Le programme du RN aux élections de 2022 contenait aussi beaucoup de propositions éloignant notre pays de la démocratie libérale qui a fait notre prospérité depuis la sortie de la deuxième guerre mondiale. Mais à force de reniements depuis dix jours, on ne sait plus trop sur quelles paroles et quels textes se fonder pour évaluer ces propositions dans le domaine économique. La baisse de la TVA sur les énergies fossiles reste une des rares propositions qui survivent au tournant de la rigueur que ce parti semble avoir pris depuis le 9 juin. Cette baisse est elle aussi une démonstration de la primauté de la « fin du mois » sur la « fin du monde » qui semble emporter le monde politique en Europe et aux Etats-Unis dans un sauve-qui-peut anti-écologique. Cette politique apparait aussi l’expression d’une mentalité somme zéro en prenant aux contribuables pour donner aux consommateurs-pollueurs, tout en ignorant les impacts désordonnés de cette baisse de TVA sur les émissions de CO2.

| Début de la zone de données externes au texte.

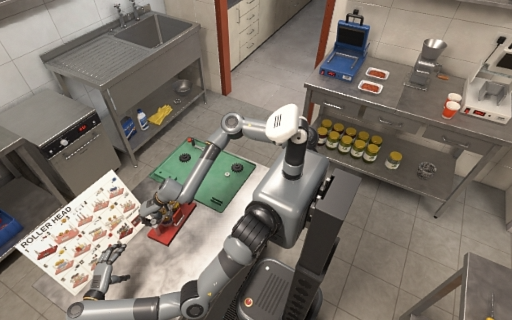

En présentant l’autre comme un profiteur dont il faut extraire la rente, nos médias et nos politiciens aux extrêmes nous ont conduit dans le mur de la défiance, du renoncement, de la servitude et de la décroissance. Pourtant, chacun à sa façon et selon ses moyens est une source de création de valeur sociétale qui ne demande qu’à s’épanouir. L’art de la politique devrait consister à construire des institutions offrant un environnement légal, social et économique propice à cet épanouissement, tout en organisant des mécanismes permettant une certaine solidarité sans amoindrir la responsabilité. En tournant le dos aux valeurs des Lumières, et en ignorant cette science du bien commun qu’on appelle science économique, nous n’en prenons pas le chemin.